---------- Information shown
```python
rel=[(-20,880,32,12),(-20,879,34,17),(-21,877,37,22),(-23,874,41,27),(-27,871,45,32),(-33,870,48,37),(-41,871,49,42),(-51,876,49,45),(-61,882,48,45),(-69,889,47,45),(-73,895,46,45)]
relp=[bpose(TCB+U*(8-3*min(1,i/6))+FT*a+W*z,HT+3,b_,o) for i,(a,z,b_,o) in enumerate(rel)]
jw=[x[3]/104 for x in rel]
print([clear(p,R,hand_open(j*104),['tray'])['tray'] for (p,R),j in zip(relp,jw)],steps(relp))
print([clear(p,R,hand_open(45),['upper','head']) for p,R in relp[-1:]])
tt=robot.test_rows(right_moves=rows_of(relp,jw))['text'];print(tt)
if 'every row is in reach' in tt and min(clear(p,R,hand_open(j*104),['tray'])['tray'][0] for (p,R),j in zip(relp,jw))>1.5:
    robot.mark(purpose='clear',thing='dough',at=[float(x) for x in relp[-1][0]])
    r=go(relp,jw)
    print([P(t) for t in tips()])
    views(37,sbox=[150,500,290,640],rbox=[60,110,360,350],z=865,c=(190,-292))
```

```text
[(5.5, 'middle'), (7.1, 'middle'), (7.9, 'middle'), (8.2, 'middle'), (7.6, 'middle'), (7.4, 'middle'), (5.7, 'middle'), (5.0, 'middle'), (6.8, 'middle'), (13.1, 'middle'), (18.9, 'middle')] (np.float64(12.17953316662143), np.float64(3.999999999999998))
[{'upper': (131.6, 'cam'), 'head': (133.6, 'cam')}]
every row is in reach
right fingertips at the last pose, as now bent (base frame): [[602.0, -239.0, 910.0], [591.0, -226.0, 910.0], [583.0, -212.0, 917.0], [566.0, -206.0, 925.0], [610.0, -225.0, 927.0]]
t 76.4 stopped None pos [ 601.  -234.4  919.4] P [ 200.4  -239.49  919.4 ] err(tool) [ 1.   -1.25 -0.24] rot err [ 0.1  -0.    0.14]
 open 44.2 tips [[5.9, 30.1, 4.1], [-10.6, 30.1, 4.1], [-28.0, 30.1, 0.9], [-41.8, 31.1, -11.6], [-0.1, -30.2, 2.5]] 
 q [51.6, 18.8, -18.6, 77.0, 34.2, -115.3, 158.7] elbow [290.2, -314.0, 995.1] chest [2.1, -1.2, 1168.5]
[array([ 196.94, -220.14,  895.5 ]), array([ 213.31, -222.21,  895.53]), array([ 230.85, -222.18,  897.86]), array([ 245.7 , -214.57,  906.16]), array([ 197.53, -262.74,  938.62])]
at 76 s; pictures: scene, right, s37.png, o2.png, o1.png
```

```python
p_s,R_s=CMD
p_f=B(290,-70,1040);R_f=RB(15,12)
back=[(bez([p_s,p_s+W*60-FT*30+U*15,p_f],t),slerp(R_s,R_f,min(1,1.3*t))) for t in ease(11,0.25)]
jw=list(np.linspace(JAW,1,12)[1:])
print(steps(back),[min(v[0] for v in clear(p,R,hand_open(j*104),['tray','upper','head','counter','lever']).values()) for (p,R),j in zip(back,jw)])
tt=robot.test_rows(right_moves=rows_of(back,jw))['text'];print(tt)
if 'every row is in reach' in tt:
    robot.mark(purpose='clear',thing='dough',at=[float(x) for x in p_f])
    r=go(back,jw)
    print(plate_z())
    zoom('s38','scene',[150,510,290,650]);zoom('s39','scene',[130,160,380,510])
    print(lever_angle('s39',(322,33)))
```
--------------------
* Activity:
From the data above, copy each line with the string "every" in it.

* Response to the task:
if 'every row is in reach' in tt and min(clear(p,R,hand_open(j*104),['tray'])['tray'][0] for (p,R),j in zip(relp,jw))>1.5:
every row is in reach
if 'every row is in reach' in tt:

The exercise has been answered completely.